Dan yang lebih mengejutkannya hingga nyaris berteriak, sosok itu membawa sesuatu yang panjang, samar-samar di bawah minimnya pencahayaan, berwarna putih keperakan dan juga berlinangan sesuatu yang merah kental.
"Da, da, da, darah?"
Dan itulah yang terakhir dilihat Emily sebelum ia kehilangan kesadaran.
Lama kemudian, ia kembali sadar perlahan-lahan sekali seperti saat ia pertama kali tahu ia terdampar di pulau ini. Pandangannya nanar, namun lama-kelamaan menjadi semakin jelas.
Hari sudah pagi dan ia terjaga di atas pasir putih yang menghadap ke pantai. Tak jauh dari sana, lautan biru lepas maha luas yang biasanya begitu indah, namun entah mengapa, hari ini tak terasa seperti hari wisata baginya.

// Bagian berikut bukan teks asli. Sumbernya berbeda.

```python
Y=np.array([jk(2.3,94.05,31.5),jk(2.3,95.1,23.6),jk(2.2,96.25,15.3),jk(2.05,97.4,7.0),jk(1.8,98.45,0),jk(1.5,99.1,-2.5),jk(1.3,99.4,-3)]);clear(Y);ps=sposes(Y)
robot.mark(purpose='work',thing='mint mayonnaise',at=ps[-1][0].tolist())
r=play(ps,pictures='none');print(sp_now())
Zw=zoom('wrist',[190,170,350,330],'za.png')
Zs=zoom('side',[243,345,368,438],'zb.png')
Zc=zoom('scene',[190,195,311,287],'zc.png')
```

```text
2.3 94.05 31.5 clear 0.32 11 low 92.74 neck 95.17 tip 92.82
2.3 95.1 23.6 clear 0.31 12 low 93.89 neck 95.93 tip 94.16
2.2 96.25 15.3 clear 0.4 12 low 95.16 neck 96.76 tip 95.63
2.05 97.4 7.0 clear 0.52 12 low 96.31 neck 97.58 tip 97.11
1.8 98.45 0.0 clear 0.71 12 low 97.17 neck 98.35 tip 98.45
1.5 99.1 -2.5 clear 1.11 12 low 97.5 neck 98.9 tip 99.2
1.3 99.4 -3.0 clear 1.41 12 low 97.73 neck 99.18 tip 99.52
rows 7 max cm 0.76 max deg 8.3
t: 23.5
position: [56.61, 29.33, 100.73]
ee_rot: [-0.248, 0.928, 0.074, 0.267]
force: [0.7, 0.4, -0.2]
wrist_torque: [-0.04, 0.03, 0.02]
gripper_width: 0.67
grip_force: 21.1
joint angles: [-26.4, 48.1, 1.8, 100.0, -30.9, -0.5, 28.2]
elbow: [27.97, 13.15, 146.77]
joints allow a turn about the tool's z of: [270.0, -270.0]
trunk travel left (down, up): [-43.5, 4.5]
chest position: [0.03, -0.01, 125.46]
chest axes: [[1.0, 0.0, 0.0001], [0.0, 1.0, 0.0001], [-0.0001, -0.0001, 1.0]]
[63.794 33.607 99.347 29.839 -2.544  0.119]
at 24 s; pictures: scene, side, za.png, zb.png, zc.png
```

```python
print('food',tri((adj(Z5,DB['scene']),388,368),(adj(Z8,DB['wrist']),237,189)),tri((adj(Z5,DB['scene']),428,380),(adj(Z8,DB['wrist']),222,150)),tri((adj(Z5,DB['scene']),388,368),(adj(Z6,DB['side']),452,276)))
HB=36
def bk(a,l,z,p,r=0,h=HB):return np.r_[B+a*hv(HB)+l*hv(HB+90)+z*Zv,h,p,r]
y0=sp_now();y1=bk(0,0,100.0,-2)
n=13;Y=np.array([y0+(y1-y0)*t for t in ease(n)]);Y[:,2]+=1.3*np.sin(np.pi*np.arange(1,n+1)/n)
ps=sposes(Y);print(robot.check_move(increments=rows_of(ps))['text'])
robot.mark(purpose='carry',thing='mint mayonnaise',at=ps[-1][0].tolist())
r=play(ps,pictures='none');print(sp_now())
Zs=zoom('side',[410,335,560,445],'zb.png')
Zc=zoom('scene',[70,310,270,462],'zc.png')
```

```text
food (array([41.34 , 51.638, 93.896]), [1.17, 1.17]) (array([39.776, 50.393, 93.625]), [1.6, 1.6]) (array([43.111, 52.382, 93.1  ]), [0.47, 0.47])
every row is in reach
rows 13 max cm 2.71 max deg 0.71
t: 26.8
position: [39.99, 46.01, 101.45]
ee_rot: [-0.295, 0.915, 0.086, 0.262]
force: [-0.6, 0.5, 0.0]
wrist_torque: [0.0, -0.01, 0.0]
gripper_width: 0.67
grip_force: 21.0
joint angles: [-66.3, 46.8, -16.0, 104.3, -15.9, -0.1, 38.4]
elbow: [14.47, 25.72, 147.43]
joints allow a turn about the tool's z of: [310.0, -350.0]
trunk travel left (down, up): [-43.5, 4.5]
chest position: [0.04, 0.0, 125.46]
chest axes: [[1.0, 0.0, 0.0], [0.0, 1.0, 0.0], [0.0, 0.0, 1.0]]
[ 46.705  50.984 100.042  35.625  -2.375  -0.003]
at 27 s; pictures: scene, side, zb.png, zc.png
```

Emily memutar arah pandangannya dan kembali menjerit tertahan. Mercu suar Lilian dan sekitarnya sudah tak sama seperti malam terakhir ia berkunjung. Sudah berubah menjadi corong besar hitam yang masih mengepulkan asap serta begitu banyak benda lain di sekitarnya ikut hangus. Sudah tak ada tanda-tanda kehidupan di sana.
"Lilian? Astaga! Mengapa rumahmu..." Emily berusaha berdiri tegak untuk segera berlari kesana, tapi kakinya masih terkilir.
"Awww..."
"Jangan bergerak dulu. Kau belum sembuh." ujar seseorang... Ternyata sosok yang semalam mendatanginya!
"Siapa kau?"
Pemuda tinggi dan kurus itu menutup wajahnya dengan sebuah tudung, hanya bibirnya yang tampak. Dan sosoknya maupun rambut panjangnya yang menjuntai keluar dari balik tudung itu tak terlihat jelas.